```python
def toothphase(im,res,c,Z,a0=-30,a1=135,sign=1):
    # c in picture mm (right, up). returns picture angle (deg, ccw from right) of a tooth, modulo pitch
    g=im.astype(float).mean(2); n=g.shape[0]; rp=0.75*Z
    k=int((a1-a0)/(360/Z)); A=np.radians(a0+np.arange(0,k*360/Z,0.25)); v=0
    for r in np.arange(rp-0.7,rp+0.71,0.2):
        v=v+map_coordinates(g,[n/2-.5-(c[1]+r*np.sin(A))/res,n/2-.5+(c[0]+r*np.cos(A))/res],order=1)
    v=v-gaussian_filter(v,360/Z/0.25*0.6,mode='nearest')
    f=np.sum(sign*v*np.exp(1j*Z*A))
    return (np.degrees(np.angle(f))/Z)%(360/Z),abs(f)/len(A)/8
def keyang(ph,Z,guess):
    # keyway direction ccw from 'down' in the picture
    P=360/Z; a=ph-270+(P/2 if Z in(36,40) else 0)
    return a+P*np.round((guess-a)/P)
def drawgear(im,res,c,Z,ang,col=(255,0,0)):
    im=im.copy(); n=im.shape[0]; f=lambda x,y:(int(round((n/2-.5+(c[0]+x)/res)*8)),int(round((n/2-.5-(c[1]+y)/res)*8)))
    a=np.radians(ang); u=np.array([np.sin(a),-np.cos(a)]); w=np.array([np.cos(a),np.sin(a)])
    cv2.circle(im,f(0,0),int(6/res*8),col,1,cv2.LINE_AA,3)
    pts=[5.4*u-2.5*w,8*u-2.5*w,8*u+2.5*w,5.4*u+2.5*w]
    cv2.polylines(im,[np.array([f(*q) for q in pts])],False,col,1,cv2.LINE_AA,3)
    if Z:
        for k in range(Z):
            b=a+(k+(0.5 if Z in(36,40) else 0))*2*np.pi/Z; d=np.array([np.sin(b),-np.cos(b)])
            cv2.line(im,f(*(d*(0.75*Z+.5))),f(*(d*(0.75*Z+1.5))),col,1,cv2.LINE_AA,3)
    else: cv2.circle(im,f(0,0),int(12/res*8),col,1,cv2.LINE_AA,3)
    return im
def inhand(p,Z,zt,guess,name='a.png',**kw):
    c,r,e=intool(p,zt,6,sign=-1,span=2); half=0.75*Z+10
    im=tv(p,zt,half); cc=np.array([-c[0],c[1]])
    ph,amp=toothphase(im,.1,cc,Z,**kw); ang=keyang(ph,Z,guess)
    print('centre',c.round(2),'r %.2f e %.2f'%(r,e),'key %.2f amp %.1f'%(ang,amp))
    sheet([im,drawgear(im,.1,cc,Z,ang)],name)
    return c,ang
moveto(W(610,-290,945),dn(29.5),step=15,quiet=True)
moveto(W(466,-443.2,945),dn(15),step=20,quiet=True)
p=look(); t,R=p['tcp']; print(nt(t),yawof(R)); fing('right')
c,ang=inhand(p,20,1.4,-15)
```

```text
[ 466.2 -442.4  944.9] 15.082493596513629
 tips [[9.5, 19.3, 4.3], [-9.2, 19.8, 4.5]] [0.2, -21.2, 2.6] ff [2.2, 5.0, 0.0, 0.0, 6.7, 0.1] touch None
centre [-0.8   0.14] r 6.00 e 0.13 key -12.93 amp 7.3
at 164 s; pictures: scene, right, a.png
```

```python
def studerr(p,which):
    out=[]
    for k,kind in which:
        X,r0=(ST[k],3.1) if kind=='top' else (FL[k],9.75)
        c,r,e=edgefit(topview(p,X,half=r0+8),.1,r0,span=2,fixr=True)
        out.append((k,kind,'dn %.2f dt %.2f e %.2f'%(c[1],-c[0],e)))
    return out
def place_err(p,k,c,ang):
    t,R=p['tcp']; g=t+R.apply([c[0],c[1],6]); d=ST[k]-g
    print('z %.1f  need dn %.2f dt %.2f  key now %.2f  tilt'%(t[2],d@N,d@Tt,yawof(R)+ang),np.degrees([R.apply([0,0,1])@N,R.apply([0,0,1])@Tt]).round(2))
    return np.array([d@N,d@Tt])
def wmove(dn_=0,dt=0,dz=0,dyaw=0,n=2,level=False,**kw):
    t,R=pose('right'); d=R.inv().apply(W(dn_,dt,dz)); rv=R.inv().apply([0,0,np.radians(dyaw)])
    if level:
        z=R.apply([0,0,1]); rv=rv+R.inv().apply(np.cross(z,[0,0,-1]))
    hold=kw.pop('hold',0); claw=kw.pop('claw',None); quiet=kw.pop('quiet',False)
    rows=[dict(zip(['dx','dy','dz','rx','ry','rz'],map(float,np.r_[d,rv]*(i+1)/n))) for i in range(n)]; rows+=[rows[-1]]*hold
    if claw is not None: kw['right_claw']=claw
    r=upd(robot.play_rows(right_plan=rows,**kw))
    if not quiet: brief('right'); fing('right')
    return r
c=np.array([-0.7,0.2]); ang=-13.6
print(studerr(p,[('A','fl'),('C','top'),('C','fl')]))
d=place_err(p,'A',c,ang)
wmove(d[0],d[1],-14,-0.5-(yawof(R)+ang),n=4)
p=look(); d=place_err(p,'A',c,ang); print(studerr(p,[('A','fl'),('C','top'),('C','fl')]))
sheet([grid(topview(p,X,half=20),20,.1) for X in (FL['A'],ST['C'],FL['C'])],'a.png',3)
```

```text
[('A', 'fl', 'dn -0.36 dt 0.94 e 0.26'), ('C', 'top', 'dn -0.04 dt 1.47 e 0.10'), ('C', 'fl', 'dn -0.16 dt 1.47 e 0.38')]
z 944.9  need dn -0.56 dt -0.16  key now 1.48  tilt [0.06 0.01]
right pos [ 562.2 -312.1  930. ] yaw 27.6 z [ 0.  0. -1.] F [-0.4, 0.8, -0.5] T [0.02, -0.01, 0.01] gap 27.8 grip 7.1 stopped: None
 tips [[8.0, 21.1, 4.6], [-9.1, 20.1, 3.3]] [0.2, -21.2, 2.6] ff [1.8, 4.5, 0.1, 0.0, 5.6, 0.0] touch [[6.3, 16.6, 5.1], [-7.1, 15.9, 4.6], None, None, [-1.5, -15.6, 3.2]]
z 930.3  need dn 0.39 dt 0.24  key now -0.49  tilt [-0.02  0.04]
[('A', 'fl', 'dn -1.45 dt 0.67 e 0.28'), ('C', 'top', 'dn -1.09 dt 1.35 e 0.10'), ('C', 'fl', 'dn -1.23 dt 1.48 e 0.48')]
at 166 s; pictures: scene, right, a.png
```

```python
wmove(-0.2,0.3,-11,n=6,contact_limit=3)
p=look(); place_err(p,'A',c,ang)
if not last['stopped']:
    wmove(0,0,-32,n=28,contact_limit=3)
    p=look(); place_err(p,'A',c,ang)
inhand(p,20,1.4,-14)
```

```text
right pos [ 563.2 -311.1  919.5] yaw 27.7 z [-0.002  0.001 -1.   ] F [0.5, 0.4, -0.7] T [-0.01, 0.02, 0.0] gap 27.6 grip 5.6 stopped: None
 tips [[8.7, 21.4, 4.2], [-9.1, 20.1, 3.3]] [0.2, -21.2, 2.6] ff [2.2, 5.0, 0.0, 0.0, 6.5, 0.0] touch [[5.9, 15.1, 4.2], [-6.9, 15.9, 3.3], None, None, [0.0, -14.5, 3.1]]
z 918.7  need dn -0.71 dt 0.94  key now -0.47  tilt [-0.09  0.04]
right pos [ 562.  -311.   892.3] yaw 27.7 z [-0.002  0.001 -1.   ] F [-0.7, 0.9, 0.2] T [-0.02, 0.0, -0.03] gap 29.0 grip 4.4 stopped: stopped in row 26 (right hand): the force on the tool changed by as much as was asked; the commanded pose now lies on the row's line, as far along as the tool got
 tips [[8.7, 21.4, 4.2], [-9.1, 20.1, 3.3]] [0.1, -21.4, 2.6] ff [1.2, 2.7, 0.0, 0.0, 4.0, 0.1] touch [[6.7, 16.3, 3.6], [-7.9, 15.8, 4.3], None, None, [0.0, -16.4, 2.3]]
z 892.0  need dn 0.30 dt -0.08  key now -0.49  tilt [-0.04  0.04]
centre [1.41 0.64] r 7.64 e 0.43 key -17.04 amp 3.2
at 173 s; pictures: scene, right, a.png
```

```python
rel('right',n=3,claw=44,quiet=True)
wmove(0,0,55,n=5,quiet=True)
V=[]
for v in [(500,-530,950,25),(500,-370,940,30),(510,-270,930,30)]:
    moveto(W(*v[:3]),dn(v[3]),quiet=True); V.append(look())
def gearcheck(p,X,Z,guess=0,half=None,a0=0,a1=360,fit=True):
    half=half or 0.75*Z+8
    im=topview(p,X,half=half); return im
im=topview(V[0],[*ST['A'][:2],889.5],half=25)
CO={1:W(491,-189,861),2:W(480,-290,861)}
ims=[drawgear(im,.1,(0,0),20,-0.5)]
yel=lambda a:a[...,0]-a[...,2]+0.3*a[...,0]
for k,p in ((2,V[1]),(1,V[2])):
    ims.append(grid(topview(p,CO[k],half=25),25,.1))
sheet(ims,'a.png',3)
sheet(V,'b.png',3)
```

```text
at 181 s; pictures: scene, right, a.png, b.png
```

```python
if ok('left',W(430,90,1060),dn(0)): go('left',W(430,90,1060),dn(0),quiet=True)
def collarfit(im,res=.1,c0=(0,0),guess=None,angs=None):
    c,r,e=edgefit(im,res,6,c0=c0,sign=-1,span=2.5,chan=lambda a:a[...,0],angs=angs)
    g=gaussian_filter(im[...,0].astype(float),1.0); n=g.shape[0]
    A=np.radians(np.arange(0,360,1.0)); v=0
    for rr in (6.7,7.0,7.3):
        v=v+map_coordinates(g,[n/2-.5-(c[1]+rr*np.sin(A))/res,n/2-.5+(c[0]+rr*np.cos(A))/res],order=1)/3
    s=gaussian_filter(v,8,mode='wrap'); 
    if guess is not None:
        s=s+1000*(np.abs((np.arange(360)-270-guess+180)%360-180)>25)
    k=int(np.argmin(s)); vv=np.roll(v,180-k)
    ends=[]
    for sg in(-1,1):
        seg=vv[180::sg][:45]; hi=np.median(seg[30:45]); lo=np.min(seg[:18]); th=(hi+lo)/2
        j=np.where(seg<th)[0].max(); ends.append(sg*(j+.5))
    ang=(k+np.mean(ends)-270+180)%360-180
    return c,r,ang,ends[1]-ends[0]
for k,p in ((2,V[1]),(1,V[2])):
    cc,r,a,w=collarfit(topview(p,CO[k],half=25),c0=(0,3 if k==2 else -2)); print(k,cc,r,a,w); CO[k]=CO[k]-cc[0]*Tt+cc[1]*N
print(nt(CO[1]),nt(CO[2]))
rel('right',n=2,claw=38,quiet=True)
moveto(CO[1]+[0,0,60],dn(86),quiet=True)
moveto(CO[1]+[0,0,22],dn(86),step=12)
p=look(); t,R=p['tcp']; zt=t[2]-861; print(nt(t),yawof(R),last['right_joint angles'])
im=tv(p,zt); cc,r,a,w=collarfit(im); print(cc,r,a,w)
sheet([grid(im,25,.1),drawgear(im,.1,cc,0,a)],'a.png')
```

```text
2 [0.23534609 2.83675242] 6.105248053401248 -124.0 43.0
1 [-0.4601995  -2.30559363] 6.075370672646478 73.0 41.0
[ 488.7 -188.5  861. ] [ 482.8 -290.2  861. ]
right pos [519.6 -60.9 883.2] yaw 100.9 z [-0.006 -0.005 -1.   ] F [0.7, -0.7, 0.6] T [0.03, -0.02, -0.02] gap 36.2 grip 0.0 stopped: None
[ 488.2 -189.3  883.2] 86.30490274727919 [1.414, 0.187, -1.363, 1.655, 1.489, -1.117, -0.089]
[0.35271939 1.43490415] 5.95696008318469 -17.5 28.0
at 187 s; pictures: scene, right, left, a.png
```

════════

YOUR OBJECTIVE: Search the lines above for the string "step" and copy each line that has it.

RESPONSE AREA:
moveto(W(610,-290,945),dn(29.5),step=15,quiet=True)
moveto(W(466,-443.2,945),dn(15),step=20,quiet=True)
moveto(CO[1]+[0,0,22],dn(86),step=12)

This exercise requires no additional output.